Тихон же доказывал попу, что никакого бога нет, никакой власти нет, а есть только табак да баня, кабак да баба, да еще разве кусок сала, если его круто посолить и как следует подержать в бочке. И он хохотал так, что его толстые брови взлетели на самый верх лба, а длинный расплющенный нос белел от напряжения.
— Буй в смехе возносит глас свой, муж же разумный едва тихо осклабляется, — неизвестно для чего сообщал поп.
— Ладно, перестаньте вы об этом, батюшка, — пытался остановить его Уварин. — Совсем у нас языки высохли.

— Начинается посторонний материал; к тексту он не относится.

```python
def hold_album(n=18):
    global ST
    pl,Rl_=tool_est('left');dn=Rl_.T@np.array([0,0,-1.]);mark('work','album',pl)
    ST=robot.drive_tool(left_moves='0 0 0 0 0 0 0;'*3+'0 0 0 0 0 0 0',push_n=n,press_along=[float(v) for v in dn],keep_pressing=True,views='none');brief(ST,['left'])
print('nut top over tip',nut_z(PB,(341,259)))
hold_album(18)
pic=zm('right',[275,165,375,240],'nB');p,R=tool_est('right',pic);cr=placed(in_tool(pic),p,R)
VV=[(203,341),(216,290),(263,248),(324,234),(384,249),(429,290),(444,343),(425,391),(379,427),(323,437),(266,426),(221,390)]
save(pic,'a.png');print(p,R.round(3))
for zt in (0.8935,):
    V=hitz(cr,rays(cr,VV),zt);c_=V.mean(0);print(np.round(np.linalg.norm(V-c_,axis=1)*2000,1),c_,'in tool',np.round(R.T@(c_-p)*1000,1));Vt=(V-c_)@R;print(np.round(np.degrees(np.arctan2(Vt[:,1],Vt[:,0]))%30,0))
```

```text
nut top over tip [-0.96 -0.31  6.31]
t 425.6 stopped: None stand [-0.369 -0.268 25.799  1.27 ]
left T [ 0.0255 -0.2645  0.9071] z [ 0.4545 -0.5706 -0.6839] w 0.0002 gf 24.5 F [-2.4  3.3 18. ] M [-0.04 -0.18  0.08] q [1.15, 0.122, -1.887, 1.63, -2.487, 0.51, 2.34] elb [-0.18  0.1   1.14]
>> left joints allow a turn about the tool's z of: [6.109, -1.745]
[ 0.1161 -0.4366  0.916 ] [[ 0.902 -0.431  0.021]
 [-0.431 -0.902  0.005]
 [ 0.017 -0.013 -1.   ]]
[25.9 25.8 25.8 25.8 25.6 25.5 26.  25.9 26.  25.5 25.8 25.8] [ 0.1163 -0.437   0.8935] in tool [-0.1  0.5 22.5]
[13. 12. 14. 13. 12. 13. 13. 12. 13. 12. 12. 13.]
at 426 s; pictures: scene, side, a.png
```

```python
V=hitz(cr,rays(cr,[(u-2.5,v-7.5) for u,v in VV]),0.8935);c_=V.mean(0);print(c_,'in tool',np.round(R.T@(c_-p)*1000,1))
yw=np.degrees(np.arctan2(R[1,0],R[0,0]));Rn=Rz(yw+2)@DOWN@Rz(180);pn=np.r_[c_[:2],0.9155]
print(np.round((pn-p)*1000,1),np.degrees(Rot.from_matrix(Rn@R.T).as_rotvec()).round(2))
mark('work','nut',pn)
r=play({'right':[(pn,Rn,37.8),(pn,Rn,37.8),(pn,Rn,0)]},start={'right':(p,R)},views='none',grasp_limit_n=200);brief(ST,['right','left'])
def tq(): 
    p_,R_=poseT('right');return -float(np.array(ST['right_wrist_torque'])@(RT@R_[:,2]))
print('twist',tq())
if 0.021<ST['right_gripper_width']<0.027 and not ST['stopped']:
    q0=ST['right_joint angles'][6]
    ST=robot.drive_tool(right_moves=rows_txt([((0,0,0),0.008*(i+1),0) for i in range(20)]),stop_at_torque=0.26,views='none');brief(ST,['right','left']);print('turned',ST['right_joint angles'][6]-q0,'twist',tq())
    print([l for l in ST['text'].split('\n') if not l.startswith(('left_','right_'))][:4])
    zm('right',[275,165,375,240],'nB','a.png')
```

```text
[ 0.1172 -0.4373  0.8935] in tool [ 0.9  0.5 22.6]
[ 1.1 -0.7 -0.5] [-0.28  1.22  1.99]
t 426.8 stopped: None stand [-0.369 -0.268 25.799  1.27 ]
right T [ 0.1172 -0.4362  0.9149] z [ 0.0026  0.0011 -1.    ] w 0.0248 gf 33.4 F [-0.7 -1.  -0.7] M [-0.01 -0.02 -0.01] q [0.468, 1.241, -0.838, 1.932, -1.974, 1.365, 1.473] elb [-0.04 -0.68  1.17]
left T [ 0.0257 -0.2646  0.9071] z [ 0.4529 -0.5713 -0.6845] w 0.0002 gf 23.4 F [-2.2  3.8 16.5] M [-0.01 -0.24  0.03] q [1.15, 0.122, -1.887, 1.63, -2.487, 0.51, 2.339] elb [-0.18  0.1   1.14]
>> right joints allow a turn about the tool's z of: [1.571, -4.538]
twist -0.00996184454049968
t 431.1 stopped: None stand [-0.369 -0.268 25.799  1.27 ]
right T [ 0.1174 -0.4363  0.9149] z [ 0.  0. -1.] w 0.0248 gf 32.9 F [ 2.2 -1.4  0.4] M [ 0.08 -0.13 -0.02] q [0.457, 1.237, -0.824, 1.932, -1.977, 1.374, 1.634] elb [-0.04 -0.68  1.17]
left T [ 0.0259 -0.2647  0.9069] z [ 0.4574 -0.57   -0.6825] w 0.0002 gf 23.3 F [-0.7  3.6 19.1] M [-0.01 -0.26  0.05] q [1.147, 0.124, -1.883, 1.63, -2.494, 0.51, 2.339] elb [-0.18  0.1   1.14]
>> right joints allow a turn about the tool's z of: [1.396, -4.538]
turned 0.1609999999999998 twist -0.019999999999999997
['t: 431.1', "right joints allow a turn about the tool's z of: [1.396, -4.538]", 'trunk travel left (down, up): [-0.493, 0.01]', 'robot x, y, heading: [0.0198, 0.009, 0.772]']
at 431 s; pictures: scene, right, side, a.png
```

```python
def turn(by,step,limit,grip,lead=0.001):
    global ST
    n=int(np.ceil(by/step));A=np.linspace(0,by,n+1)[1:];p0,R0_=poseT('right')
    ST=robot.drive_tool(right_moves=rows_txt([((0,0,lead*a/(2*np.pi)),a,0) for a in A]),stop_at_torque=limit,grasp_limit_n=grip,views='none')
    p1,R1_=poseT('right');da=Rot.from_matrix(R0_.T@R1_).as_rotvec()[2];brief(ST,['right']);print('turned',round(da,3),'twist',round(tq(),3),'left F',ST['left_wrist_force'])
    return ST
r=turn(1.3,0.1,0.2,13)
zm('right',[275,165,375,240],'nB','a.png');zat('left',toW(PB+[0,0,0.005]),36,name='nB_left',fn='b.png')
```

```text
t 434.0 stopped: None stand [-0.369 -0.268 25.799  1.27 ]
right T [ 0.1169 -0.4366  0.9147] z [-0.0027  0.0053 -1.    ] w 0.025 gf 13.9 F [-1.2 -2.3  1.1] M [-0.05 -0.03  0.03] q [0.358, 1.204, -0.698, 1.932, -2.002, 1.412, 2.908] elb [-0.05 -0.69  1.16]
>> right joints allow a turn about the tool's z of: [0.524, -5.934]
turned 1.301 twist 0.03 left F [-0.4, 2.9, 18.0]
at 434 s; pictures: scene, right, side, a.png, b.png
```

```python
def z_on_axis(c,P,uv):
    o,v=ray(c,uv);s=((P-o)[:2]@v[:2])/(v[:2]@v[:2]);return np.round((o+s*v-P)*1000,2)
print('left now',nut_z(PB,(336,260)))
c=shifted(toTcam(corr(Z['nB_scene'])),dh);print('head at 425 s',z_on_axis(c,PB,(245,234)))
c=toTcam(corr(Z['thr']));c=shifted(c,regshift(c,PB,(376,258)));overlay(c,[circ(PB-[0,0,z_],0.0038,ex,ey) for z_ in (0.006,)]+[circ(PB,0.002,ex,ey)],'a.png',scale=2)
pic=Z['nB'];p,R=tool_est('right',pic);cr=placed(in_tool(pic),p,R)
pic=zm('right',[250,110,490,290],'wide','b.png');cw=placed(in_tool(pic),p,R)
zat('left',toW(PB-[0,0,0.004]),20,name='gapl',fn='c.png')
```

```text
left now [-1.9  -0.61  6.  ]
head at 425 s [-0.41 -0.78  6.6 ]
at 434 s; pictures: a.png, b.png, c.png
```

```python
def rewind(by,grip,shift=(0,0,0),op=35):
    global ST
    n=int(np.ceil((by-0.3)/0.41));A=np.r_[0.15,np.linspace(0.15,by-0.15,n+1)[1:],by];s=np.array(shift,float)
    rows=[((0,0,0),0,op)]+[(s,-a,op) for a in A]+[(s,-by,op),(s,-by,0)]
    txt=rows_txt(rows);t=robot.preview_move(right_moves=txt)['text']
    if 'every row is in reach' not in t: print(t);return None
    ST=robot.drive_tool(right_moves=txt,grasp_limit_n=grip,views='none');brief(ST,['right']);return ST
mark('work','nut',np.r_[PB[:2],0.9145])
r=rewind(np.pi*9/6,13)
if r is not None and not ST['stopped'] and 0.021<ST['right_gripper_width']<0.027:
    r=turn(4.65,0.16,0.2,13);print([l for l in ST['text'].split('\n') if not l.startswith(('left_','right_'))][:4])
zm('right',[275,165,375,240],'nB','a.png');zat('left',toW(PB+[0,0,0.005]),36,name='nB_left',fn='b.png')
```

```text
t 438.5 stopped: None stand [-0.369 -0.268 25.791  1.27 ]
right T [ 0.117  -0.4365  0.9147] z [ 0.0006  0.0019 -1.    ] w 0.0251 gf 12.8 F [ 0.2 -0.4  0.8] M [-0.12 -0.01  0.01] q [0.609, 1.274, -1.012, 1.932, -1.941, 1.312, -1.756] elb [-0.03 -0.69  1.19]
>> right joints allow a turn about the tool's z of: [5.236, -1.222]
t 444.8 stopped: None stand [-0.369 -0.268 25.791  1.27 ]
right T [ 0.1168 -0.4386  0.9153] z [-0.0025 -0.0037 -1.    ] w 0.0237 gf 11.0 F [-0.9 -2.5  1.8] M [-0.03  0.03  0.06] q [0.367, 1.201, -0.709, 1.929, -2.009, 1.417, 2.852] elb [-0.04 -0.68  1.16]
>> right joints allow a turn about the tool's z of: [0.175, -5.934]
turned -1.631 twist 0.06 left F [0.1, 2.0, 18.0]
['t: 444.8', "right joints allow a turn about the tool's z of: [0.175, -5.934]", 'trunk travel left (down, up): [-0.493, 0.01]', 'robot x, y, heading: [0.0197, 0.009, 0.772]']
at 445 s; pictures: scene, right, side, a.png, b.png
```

Не смочить ли?
— Смочим... — уныло кивал головой отец Иоанн. — Но засим будем молиться господу нашему.
— Мне молиться не к чему, — разливая самогон в кружки, щерился Уварин. — Мы твоими молитвами, ваше преподобие, как шестами подпираемся.
— Ну и дурак!
Они чокнулись кружками, и Тихон скороговоркой пробормотал:
— Во имя овса, и сена, и свиного уха!
— Истинно так, сын мой! — пытался похлопать Тихона по плечу отец Иоанн. — Аще бог с нами, никто же на ны...
В другое время Гриша, наверно, посмеялся бы над этой забавной и глупой картиной. Но сейчас на душе было смутно, и болтовня подвыпивших людей раздражала его.
— Пойдемте, Тимофей Григорьич, на волю, — сказал он Суходолу. — Там лучше.
Они вышли из землянки и направились в бор, пронизанный лучами и теплом позднего бабьего лета.
Суходол шел молча, почти накрыв бровями глаза.
Гришка спросил:
— Чего вы, дядя Тимофей, смутный такой?
— Чегось разболилася голова, — неохотно отозвался старик.
— Отчего же?
— 3 богатьох причин... — совсем нахмурился Суходол.
— Ну, погуляем, и вам легче станет.
Они углубились в чащу, изредка сощипывали с кустов поздние ягоды и собирали вялые, прибитые первыми заморозками грибы.
Гриша впервые за все время пребывания в «голубой армии» ощутил неясную тревогу. Сейчас, медленно шагая по привядшей траве, он пытался разобраться в причинах беспокойства.
«Нет, мне все-таки надо было бежать из Селезяна к своим... Если Петька не доставит донесение в чека, то мне будет вечный позор и презрение трудящихся. Не говоря уж, что из партии вышибут без неуместной пощады...»
Но другие мысли тут же укалывали его в сердце:
«Убег — и положил бы пятно на партию. Что подумал бы обо мне, чекисте и члене РКП, Шеломенцев? В последнюю минуту своей жизни, под клинками Миробицкого, сказал бы он самому себе: «Эх, дурак ты, дурак Прохор Зотов Шеломенцев! Нашел кому верить — красному прощелыге, мальчишке, коммунистику! Вот и подвел он тебя под твой смертный час. Поделом тебе, старому дураку, и кара!».
Потом Гриша представил себе, как Петька Ярушников доберется до Челябинска, как начальник губчека прочтет посланные им, Зимних, бумаги, и красная казачья лава, свистя клинками, кинется к Шеломенцевой.